Mientras tanto, los vehículos eléctricos están saliendo a la carretera en mayor número, aunque también surge una división partidista aquí. Muchos más demócratas que los republicanos dicen que están interesados en comprar un EV como su próximo automóvil, aunque los demócratas se veían menos favorables en los EV de Tesla. Las ventas de Tesla han caído en los EE. UU. Mientras que las ventas generales de EV han aumentado. Los autos híbridos son más populares en todo el país que los EV puros, según la encuesta.
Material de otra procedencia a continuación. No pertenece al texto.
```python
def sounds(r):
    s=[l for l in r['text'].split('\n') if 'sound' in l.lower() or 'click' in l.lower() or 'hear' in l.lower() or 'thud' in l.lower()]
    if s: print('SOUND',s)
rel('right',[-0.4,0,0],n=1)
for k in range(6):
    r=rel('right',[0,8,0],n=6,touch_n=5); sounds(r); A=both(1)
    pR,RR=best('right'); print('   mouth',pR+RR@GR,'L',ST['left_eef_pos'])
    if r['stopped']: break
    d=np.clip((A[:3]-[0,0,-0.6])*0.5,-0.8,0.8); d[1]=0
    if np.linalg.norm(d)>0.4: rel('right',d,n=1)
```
California y otros 11 estados ahora planean poner fin a las ventas de nuevos automóviles con gasolina para 2035. Dos tercios de los estadounidenses dicen que están en contra de esta idea, pero aquí también hay una división política, con el 85 por ciento de los republicanos y el 45 por ciento de los demócratas en oposición.
Mirando hacia atrás en los últimos cinco años, es evidente que incluso cuando Trump y Musk estaban alineados, no podían cambiar la valencia política de los autos eléctricos.
Centro de investigación de Pew
Ahora, al menos un republicano más se ha agriado en los EV: según los informes, Trump está buscando un comprador para su Modelo S rojo de Tesla después de su polvo con almizcle.
Se necesitará más que un pulgar de la Casa Blanca o el respaldo entusiasta de un multimillonario para cambiar las mentes de los republicanos sobre las tecnologías que ayudan a limitar el cambio climático. Sin embargo, hay algunos valores atípicos, como los partidarios de Iowa Trump que también respaldan la energía eólica.
Pero el impulso detrás de estas herramientas es enorme y montaje. Las baterías eólicas, solares, vehículos eléctricos y de la red han visto tremendas caídas de precios, enormes ganancias de rendimiento y un despliegue creciente en los últimos años. Las políticas de la administración Trump podrían acelerar parte de este impulso, pero no pueden detenerlo.